DCB: Our goal is to give anyone that shows up to our shows an excuse to leave the week's worries in the car. We want them to come in and be lifted up by an irresistible urge to sing along, to dance, to flirt, to forget they had a tough week, a breakup, a paper, a job... We want them to have as much fun as we are having on the stage! That's our goal if there's 10 or 1,000 at the show!

GC: What is the funniest thing that has happened to the band on stage?

DCB: Well, it's a toss-up. I mean, Josh Terry showing up in a tight mini skirt, tank top, make-up and wig and challenging Michael to a bull riding competition (Michael won) was a big one! But I believe our favorite was when Donny Rowell got soaked unloading the band trailer during set-up and had to take the stage in a fishing shirt, khaki shorts, and flip flops. Straight out of the gate, he got asked to sing Dinosaur. Just as he finished, and all 200 people noticed what he was wearing, the owner, Gerry, pops out over the house system, "I don't think Hank done it that way," and the whole bar cracked up and sent Fireball shots to the stage. That was our favorite funny moment!

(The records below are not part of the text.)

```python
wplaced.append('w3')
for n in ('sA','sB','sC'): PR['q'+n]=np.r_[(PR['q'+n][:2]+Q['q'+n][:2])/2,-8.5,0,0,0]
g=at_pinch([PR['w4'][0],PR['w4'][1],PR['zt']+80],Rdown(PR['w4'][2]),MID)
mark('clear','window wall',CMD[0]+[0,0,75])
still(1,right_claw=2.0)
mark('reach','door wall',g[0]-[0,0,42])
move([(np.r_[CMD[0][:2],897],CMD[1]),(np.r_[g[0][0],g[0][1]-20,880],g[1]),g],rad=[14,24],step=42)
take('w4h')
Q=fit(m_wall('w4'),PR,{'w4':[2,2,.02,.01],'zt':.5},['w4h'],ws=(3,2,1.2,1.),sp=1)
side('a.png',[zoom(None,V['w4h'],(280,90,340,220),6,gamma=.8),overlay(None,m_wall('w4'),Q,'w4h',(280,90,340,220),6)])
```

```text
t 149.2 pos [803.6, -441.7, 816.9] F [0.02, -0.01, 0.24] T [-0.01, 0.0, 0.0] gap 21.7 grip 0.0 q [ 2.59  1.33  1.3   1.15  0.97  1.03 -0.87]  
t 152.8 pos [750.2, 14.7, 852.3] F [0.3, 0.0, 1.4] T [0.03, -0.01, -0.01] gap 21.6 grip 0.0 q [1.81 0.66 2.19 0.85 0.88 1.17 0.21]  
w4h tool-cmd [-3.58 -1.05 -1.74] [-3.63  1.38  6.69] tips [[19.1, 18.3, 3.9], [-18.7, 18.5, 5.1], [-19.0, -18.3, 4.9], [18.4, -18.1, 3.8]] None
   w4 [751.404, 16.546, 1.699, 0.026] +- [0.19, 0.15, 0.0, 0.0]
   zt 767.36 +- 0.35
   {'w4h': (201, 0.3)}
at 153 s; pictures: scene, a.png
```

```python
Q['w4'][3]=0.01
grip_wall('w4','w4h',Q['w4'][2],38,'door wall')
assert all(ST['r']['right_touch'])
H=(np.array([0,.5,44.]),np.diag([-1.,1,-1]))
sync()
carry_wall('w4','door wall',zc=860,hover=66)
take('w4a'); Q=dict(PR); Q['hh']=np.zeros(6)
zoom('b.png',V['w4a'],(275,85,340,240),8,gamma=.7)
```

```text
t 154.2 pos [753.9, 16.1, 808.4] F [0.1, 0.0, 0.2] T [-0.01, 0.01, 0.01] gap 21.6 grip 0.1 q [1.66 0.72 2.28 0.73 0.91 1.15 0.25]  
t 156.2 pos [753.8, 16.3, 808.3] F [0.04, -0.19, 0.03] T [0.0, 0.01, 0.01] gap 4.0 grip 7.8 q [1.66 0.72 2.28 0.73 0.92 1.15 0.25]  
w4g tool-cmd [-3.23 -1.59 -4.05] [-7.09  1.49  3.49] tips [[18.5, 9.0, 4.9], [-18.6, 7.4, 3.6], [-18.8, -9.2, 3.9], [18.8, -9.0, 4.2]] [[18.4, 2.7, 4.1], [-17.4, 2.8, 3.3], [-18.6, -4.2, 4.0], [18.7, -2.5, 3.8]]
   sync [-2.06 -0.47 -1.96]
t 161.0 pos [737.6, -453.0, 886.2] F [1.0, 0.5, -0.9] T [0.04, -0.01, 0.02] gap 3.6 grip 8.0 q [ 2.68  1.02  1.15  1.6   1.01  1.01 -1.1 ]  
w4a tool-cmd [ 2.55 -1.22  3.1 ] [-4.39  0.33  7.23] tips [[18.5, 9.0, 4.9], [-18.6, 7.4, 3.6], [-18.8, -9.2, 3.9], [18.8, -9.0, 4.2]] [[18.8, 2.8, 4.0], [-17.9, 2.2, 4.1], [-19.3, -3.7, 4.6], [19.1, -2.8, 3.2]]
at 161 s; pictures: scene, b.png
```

GC: Where do you see country music going in the next few years?

DCB: I see the boundaries shifting a little back to the 90s and more traditional sound. I mean, our crowd seems to be a very diverse following. We have folks from all races and ages follow the page and speak up for what they want to hear. Our set list is a real hodgepodge, and that's where I see it going to survive. You have to keep people in the venues drinking and having fun, and that requires more than G, C, Em, D. People know what they want to hear. What's selling on downloads is what you HAVE to cover, but you have to balance that with not letting your four-hour show sound like one continuous song that sounds the same. I have faith someone is gonna come fill the shoes of the greats and give us something to cover! If not, our originals will!

GC: Since Georgia has lost almost ALL her country bars. Why do you think we have seen most of them close over the last several years?

DCB: DJs and Karaoke took Wednesday and Thursday nights from the live performers. Then, after a few weeks, it's the same karaoke singers singing the same songs, the DJ plays the same set lists, and people get bored. The owners cut the band nights to Friday and Saturday, and a lot of the unique bands just felt like it wasn't worth it to travel anymore and stopped playing the places. Now you have the local guys playing the same bars and the same set lists over and over. They share and borrow players, and, to me, it shows in the set lists. If you go to ten bars and listen to ten bands, 80% of the set lists are the same because they share musicians and they are generically playing together. People get tired of seeing the same people and hearing the same stuff. It's a delicate ecosystem, and you have to be careful to not let it die or stagnate! The bars have to offer a safe space and a fun environment.

GC: Does the band have any goals for the rest of 2019?

DCB: We want to record some of our originals, play the Georgia Country Awards show and have as much fun as we can with as many friends and fans as we can! We want to thank you guys for listening and were honored to share a little about us with you guys! Thanks for reading!